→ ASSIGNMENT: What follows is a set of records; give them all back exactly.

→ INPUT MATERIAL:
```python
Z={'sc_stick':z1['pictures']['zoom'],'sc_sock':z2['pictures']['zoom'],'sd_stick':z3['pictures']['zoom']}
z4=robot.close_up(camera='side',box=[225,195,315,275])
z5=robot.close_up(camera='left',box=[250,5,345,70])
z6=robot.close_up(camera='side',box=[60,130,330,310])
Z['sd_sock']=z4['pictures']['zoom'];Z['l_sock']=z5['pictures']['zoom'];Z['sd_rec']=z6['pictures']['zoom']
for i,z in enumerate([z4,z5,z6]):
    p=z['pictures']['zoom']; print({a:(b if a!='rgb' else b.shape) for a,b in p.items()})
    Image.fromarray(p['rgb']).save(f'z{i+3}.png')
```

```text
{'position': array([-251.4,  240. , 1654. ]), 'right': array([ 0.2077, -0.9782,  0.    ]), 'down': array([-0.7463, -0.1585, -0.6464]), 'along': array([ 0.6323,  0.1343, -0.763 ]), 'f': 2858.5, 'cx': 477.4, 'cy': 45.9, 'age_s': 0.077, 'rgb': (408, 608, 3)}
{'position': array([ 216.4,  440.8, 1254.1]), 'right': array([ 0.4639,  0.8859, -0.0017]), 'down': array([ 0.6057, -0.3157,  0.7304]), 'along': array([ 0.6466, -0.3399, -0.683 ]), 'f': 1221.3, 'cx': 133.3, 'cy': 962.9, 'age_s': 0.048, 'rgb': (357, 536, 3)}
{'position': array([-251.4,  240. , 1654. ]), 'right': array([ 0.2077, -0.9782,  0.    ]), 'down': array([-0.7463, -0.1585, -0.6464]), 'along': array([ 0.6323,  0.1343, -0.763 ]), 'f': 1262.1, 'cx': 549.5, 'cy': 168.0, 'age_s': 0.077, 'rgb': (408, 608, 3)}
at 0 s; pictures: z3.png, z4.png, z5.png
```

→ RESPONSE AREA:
```python
Z={'sc_stick':z1['pictures']['zoom'],'sc_sock':z2['pictures']['zoom'],'sd_stick':z3['pictures']['zoom']}
z4=robot.close_up(camera='side',box=[225,195,315,275])
z5=robot.close_up(camera='left',box=[250,5,345,70])
z6=robot.close_up(camera='side',box=[60,130,330,310])
Z['sd_sock']=z4['pictures']['zoom'];Z['l_sock']=z5['pictures']['zoom'];Z['sd_rec']=z6['pictures']['zoom']
for i,z in enumerate([z4,z5,z6]):
    p=z['pictures']['zoom']; print({a:(b if a!='rgb' else b.shape) for a,b in p.items()})
    Image.fromarray(p['rgb']).save(f'z{i+3}.png')
```

```text
{'position': array([-251.4,  240. , 1654. ]), 'right': array([ 0.2077, -0.9782,  0.    ]), 'down': array([-0.7463, -0.1585, -0.6464]), 'along': array([ 0.6323,  0.1343, -0.763 ]), 'f': 2858.5, 'cx': 477.4, 'cy': 45.9, 'age_s': 0.077, 'rgb': (408, 608, 3)}
{'position': array([ 216.4,  440.8, 1254.1]), 'right': array([ 0.4639,  0.8859, -0.0017]), 'down': array([ 0.6057, -0.3157,  0.7304]), 'along': array([ 0.6466, -0.3399, -0.683 ]), 'f': 1221.3, 'cx': 133.3, 'cy': 962.9, 'age_s': 0.048, 'rgb': (357, 536, 3)}
{'position': array([-251.4,  240. , 1654. ]), 'right': array([ 0.2077, -0.9782,  0.    ]), 'down': array([-0.7463, -0.1585, -0.6464]), 'along': array([ 0.6323,  0.1343, -0.763 ]), 'f': 1262.1, 'cx': 549.5, 'cy': 168.0, 'age_s': 0.077, 'rgb': (408, 608, 3)}
at 0 s; pictures: z3.png, z4.png, z5.png
```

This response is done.